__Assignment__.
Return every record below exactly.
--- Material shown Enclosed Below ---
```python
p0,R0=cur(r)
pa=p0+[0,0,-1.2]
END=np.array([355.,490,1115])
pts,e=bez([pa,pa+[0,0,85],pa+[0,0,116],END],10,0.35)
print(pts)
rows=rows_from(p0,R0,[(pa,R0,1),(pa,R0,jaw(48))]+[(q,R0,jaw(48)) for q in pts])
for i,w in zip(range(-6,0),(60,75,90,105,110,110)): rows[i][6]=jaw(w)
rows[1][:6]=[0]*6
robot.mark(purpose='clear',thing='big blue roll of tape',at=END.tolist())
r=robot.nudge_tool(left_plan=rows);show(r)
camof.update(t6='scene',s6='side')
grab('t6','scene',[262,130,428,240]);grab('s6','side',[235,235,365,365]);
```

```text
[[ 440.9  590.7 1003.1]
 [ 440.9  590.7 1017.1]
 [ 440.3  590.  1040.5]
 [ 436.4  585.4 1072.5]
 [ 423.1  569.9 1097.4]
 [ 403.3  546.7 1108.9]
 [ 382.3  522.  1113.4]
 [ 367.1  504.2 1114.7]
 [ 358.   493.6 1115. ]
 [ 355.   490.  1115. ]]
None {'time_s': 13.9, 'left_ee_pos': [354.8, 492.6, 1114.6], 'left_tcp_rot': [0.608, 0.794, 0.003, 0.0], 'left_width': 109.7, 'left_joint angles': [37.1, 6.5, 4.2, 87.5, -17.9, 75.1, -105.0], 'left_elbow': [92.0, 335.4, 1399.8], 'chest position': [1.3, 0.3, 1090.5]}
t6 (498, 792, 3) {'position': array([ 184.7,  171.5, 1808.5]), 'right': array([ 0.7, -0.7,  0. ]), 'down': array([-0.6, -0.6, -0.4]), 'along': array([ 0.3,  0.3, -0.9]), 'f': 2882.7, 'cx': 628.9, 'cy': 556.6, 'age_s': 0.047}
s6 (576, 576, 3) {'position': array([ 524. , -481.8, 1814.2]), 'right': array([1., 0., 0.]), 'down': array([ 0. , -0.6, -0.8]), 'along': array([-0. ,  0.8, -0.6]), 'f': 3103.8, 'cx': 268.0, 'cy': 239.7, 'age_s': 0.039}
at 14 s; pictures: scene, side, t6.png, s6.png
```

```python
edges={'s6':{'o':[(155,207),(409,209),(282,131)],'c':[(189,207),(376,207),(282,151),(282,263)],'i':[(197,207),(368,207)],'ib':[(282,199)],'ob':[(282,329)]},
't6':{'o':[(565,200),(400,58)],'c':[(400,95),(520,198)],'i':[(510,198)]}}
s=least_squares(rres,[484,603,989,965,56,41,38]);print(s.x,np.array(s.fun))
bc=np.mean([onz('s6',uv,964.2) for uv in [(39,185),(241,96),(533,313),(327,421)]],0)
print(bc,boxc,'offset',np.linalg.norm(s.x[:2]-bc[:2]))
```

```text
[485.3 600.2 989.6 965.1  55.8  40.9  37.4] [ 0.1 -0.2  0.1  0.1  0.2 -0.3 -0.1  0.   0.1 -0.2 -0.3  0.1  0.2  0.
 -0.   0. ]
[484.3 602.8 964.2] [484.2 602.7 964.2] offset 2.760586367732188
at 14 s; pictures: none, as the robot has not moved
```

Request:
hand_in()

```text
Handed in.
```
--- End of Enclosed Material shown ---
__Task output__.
```python
p0,R0=cur(r)
pa=p0+[0,0,-1.2]
END=np.array([355.,490,1115])
pts,e=bez([pa,pa+[0,0,85],pa+[0,0,116],END],10,0.35)
print(pts)
rows=rows_from(p0,R0,[(pa,R0,1),(pa,R0,jaw(48))]+[(q,R0,jaw(48)) for q in pts])
for i,w in zip(range(-6,0),(60,75,90,105,110,110)): rows[i][6]=jaw(w)
rows[1][:6]=[0]*6
robot.mark(purpose='clear',thing='big blue roll of tape',at=END.tolist())
r=robot.nudge_tool(left_plan=rows);show(r)
camof.update(t6='scene',s6='side')
grab('t6','scene',[262,130,428,240]);grab('s6','side',[235,235,365,365]);
```

```text
[[ 440.9  590.7 1003.1]
 [ 440.9  590.7 1017.1]
 [ 440.3  590.  1040.5]
 [ 436.4  585.4 1072.5]
 [ 423.1  569.9 1097.4]
 [ 403.3  546.7 1108.9]
 [ 382.3  522.  1113.4]
 [ 367.1  504.2 1114.7]
 [ 358.   493.6 1115. ]
 [ 355.   490.  1115. ]]
None {'time_s': 13.9, 'left_ee_pos': [354.8, 492.6, 1114.6], 'left_tcp_rot': [0.608, 0.794, 0.003, 0.0], 'left_width': 109.7, 'left_joint angles': [37.1, 6.5, 4.2, 87.5, -17.9, 75.1, -105.0], 'left_elbow': [92.0, 335.4, 1399.8], 'chest position': [1.3, 0.3, 1090.5]}
t6 (498, 792, 3) {'position': array([ 184.7,  171.5, 1808.5]), 'right': array([ 0.7, -0.7,  0. ]), 'down': array([-0.6, -0.6, -0.4]), 'along': array([ 0.3,  0.3, -0.9]), 'f': 2882.7, 'cx': 628.9, 'cy': 556.6, 'age_s': 0.047}
s6 (576, 576, 3) {'position': array([ 524. , -481.8, 1814.2]), 'right': array([1., 0., 0.]), 'down': array([ 0. , -0.6, -0.8]), 'along': array([-0. ,  0.8, -0.6]), 'f': 3103.8, 'cx': 268.0, 'cy': 239.7, 'age_s': 0.039}
at 14 s; pictures: scene, side, t6.png, s6.png
```

```python
edges={'s6':{'o':[(155,207),(409,209),(282,131)],'c':[(189,207),(376,207),(282,151),(282,263)],'i':[(197,207),(368,207)],'ib':[(282,199)],'ob':[(282,329)]},
't6':{'o':[(565,200),(400,58)],'c':[(400,95),(520,198)],'i':[(510,198)]}}
s=least_squares(rres,[484,603,989,965,56,41,38]);print(s.x,np.array(s.fun))
bc=np.mean([onz('s6',uv,964.2) for uv in [(39,185),(241,96),(533,313),(327,421)]],0)
print(bc,boxc,'offset',np.linalg.norm(s.x[:2]-bc[:2]))
```

```text
[485.3 600.2 989.6 965.1  55.8  40.9  37.4] [ 0.1 -0.2  0.1  0.1  0.2 -0.3 -0.1  0.   0.1 -0.2 -0.3  0.1  0.2  0.
 -0.   0. ]
[484.3 602.8 964.2] [484.2 602.7 964.2] offset 2.760586367732188
at 14 s; pictures: none, as the robot has not moved
```

Request:
hand_in()

```text
Handed in.
```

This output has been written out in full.